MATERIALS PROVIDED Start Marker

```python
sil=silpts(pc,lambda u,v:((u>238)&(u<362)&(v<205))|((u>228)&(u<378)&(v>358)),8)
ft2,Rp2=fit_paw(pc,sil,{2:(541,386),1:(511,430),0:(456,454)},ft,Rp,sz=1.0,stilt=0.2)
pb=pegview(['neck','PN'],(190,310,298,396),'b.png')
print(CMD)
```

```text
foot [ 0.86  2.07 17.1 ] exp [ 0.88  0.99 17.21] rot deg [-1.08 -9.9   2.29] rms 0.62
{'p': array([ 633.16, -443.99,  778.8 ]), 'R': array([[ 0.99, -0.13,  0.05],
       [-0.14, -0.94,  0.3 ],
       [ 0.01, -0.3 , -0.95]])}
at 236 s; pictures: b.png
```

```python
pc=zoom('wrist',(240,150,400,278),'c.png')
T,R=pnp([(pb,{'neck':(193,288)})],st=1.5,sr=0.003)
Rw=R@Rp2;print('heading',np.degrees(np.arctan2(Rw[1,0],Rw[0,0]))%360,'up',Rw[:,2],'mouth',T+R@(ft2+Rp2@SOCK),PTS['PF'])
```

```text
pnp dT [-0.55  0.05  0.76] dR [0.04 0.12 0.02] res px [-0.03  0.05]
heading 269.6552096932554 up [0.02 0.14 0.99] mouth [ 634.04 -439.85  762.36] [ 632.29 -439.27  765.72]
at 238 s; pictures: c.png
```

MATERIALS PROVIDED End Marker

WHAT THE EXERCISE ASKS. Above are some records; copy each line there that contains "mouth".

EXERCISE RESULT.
Rw=R@Rp2;print('heading',np.degrees(np.arctan2(Rw[1,0],Rw[0,0]))%360,'up',Rw[:,2],'mouth',T+R@(ft2+Rp2@SOCK),PTS['PF'])
heading 269.6552096932554 up [0.02 0.14 0.99] mouth [ 634.04 -439.85  762.36] [ 632.29 -439.27  765.72]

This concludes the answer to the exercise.